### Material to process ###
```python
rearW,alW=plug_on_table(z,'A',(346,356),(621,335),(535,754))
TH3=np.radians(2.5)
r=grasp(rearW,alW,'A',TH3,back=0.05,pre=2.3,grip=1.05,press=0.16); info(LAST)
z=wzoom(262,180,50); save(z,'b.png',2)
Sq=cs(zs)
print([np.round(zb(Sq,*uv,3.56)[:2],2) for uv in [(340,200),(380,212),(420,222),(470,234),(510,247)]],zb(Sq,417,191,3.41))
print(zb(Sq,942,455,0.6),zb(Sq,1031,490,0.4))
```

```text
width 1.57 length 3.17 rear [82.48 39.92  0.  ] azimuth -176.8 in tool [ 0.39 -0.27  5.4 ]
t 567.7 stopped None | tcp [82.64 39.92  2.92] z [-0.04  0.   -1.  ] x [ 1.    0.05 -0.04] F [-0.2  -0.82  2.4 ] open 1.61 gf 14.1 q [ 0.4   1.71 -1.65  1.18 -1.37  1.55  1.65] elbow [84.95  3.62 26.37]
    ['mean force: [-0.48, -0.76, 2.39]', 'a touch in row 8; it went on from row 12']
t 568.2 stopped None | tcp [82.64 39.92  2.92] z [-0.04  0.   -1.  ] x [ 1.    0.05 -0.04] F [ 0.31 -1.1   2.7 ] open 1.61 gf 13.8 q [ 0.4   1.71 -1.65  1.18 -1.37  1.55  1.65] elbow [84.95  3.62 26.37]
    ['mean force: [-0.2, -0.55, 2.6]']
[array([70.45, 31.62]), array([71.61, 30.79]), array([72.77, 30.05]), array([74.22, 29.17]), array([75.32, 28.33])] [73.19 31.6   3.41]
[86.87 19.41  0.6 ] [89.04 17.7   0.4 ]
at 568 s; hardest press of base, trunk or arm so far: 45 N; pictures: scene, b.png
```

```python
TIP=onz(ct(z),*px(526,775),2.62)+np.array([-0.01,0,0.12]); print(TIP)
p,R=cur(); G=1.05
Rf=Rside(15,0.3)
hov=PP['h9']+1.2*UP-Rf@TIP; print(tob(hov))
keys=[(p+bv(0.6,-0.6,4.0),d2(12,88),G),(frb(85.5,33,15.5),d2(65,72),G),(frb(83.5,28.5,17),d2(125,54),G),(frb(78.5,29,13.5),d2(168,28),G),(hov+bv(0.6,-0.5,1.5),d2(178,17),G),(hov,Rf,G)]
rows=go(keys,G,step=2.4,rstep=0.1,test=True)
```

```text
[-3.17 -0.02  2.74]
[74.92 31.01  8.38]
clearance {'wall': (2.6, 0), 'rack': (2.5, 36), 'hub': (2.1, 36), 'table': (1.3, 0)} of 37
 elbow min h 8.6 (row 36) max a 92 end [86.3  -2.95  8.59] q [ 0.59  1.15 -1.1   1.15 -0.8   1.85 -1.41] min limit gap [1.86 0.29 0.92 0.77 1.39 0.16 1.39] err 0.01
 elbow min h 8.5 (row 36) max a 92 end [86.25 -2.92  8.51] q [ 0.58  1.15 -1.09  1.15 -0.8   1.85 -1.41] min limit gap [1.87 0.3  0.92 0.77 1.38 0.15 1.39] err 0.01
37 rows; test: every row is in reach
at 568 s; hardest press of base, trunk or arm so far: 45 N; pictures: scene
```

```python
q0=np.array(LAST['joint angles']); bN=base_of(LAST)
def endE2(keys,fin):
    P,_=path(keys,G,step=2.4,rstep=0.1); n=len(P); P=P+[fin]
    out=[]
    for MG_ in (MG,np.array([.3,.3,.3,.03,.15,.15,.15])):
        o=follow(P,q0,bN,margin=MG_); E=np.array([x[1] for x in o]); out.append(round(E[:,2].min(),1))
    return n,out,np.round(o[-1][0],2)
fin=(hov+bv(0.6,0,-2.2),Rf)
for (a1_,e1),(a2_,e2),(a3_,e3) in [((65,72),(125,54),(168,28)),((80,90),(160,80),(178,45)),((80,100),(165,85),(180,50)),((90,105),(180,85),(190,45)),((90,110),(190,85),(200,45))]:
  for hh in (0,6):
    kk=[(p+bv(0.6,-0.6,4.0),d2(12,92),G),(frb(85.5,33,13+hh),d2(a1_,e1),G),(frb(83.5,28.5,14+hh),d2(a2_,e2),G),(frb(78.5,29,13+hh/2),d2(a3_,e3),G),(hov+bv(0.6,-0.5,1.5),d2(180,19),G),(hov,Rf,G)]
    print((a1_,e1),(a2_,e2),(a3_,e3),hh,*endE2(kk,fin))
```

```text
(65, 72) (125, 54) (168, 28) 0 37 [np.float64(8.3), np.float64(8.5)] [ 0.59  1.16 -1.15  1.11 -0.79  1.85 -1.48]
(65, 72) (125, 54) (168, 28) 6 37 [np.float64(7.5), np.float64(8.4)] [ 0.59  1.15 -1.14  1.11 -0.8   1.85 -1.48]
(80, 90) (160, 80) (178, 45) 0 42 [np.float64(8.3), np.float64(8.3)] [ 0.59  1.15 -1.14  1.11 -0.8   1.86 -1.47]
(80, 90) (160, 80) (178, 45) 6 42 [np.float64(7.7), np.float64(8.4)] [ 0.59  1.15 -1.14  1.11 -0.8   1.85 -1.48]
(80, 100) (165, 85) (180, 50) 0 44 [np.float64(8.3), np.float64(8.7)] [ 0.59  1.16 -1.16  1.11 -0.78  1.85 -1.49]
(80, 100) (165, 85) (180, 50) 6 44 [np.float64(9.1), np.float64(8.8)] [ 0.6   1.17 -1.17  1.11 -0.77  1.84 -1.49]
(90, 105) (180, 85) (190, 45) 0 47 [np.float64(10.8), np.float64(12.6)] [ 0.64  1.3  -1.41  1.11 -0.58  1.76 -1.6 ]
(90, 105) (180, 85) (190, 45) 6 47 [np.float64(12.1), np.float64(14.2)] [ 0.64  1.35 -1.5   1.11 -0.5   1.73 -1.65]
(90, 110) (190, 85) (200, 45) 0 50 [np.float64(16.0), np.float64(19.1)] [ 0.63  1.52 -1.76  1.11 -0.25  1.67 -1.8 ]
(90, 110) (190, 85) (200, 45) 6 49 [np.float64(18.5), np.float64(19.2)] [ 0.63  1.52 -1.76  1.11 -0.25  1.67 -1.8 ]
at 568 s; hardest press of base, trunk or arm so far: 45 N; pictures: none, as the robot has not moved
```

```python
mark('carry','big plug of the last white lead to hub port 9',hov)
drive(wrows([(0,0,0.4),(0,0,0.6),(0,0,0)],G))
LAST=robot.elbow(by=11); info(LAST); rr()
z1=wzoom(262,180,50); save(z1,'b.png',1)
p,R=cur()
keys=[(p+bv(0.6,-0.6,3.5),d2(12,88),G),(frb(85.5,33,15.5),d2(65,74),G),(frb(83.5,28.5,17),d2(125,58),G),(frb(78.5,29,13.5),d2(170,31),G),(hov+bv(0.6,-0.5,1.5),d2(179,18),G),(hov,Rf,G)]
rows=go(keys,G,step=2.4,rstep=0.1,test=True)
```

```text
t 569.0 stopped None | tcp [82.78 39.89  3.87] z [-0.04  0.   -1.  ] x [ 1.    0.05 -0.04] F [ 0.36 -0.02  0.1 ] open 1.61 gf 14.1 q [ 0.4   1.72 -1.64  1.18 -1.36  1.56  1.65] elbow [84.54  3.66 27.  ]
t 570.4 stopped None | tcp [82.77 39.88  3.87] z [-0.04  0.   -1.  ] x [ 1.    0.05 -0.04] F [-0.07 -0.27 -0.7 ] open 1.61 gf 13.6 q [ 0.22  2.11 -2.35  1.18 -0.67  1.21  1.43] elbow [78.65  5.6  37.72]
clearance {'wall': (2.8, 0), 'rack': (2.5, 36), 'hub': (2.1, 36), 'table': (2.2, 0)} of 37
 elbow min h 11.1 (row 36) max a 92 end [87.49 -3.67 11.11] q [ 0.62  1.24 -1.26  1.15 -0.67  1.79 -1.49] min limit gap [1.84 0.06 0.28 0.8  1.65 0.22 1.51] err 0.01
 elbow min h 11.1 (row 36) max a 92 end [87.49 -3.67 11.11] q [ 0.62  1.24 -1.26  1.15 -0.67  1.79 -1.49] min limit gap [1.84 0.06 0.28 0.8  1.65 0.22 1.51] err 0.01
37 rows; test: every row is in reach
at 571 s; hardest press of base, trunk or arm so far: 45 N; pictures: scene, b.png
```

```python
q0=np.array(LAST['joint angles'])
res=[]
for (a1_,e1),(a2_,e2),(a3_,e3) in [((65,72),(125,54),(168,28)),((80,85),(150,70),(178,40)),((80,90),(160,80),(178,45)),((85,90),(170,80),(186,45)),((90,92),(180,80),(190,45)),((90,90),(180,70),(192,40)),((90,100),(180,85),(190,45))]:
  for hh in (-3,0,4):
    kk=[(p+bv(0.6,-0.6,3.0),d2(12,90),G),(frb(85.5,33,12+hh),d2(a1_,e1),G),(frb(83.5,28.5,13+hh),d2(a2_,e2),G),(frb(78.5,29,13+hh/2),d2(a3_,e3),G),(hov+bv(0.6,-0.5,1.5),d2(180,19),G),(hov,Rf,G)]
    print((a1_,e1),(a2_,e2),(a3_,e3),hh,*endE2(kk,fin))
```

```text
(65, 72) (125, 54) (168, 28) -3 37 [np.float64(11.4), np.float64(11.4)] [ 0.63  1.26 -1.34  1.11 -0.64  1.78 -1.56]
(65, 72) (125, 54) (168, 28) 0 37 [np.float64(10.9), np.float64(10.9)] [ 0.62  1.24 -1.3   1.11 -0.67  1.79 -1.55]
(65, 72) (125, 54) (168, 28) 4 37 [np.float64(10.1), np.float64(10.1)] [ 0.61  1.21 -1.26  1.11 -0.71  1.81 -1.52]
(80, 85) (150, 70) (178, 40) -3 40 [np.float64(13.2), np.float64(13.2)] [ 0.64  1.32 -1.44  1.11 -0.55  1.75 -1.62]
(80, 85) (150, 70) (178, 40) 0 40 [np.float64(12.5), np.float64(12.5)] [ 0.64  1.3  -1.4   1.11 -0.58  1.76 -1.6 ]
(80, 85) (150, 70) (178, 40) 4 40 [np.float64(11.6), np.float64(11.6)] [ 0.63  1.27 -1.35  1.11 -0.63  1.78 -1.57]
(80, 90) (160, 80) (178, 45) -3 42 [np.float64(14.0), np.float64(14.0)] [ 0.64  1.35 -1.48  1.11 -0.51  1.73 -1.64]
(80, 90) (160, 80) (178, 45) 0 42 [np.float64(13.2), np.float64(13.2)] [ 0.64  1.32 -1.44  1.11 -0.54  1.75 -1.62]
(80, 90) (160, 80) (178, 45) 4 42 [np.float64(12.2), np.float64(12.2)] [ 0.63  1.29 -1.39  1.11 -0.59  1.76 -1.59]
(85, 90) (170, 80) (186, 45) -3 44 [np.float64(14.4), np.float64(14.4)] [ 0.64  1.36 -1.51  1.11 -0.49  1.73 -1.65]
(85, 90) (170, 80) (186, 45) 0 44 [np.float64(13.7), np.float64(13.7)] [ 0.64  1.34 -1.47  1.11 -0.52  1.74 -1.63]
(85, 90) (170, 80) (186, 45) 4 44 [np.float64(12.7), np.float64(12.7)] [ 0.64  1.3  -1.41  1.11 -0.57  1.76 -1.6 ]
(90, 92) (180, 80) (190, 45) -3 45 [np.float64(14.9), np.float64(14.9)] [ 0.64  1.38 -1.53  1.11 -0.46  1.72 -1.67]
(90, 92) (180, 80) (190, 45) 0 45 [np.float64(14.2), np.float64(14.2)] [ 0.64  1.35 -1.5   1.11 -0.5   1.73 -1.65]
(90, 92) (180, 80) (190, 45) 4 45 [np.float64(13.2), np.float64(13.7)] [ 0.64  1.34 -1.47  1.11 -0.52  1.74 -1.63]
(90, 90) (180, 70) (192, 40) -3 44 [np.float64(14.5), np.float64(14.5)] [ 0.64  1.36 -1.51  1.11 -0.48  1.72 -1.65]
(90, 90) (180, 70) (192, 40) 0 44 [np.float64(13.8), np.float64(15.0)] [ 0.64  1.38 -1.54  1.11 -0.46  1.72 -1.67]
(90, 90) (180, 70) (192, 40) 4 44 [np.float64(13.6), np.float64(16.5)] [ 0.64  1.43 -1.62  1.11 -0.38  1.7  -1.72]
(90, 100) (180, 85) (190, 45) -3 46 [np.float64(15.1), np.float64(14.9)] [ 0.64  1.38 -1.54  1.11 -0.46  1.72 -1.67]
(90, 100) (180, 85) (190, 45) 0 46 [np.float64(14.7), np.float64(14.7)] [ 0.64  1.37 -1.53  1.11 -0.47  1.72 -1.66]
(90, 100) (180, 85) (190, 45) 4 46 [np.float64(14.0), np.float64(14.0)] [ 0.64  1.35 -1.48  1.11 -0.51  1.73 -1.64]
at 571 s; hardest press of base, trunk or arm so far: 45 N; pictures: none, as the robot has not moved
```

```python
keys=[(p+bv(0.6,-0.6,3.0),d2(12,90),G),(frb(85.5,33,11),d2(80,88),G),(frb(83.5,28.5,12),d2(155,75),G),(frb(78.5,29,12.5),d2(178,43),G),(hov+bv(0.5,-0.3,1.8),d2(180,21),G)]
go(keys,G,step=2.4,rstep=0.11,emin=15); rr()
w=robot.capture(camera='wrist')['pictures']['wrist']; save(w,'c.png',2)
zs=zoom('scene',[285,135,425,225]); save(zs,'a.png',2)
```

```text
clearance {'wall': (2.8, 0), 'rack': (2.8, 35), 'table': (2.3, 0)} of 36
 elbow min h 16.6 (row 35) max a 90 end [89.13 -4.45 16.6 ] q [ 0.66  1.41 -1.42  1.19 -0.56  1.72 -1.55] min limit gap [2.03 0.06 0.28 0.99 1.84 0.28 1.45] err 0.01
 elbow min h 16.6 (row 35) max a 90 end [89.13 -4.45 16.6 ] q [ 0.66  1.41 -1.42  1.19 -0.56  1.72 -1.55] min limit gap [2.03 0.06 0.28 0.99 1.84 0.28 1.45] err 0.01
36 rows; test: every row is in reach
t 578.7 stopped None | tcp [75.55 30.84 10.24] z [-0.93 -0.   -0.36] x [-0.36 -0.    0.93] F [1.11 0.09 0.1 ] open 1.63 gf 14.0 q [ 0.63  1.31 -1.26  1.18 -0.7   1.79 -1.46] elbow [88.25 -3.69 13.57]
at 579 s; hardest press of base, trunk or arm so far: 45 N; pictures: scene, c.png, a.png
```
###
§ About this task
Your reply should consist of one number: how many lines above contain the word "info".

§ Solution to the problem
2